Почему Кортасар остался в старомодных шестидесятниках? Причин, видимо, несколько. Ему слишком легко подражать — писать такую же лирическую, даже сентиментальную, прозу с необязательными связками и переходами, в которую легко вплавляется все что угодно — цитаты, отсылки, адский культурный неймдроппинг, эротика, продакт-плейсмент марок вин и сигарет.

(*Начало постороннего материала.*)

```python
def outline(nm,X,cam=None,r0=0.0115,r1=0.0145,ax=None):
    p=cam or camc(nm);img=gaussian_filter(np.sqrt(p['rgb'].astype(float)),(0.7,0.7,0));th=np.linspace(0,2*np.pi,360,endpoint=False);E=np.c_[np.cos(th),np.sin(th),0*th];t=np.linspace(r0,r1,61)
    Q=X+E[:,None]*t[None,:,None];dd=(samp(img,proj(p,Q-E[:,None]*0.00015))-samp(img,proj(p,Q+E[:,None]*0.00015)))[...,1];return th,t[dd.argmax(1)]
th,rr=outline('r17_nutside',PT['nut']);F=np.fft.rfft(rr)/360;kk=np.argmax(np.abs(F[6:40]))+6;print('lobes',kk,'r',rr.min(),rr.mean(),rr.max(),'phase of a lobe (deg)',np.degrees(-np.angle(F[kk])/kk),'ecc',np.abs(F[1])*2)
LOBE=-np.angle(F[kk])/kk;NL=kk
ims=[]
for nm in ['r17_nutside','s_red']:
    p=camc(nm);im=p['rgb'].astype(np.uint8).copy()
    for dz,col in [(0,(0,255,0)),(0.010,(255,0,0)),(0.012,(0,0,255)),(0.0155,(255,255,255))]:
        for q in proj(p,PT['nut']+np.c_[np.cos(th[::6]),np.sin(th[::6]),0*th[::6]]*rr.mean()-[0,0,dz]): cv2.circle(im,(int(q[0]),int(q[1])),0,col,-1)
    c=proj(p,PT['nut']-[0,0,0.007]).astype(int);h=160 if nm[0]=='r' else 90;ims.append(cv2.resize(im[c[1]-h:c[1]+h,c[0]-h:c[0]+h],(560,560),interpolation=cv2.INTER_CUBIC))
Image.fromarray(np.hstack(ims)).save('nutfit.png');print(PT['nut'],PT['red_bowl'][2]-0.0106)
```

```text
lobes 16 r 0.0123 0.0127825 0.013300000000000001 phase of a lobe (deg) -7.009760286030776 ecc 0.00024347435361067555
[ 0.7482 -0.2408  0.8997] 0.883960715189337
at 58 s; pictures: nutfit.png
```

Подражания выхолащивают оригинал. На модернистском Олимпе и без Кортасара тесно. Сюрреализм стал слишком общедоступен. Мода на латиноамериканцев прошла: в России, например, почти не заметили даже Роберто Боланьо. Жанры сильно специализировались и стратифицировались, хотя рассказы Кортасара попадают, например, в антологии относительно модного направленияweird, в контексте которых его аксолотль может оказаться родственником Ктулху. Что‑то изменилось в восприятии фантастического: есть научная фантастика и фэнтези, которое может быть сколь угодно сложным, но все равно Кортасар для него слишком «высокохудожественный». Кажется, вышло из моды фантастическое в том виде, в котором его собирал в своей антологии Борхес. Все, с одной стороны, устали от постмодернистских игр. С другой стороны, игра вообще получила новую и жесткую прописку — современное искусство (и часть работающего на той же территории современного театра). Все выходки в духе анонимных невротиков из «Модели для сборки», толпами приходящих рассматривать случайную картину в лондонском музее, теперь делегированы профессионалам, которые потом непременно выставят документацию акции в том же музее. Кажется, игровые практики вообще исчезли из повседневной жизни: зачем ими заниматься, если на то есть специально обученные — и люди, и спонсирующие их институции. Хочешь играть — иди в современные художники, к чему быть дилетантом? Прелесть кортасаровских персонажей в том, что они были дилетантами, игравшими для себя и друг для друга, а не для зрителя. Подразумеваемый зритель все радикально меняет. Теперь литература, занятая фиксацией подобных игр, продуцирует исключительно экфрасисы — описания других произведений искусства, а не жизни, которой когда‑то так хотелось подражать…
[1] (фр. OULIPO) — цех потенциальной литературы, парижское общество, основанное в 1960 году математиком Франсуа Ле Лионне и писателем Раймоном Кено. Члены общества были склонны видеть в литературе точную науку и экспериментировали с ней соответственно.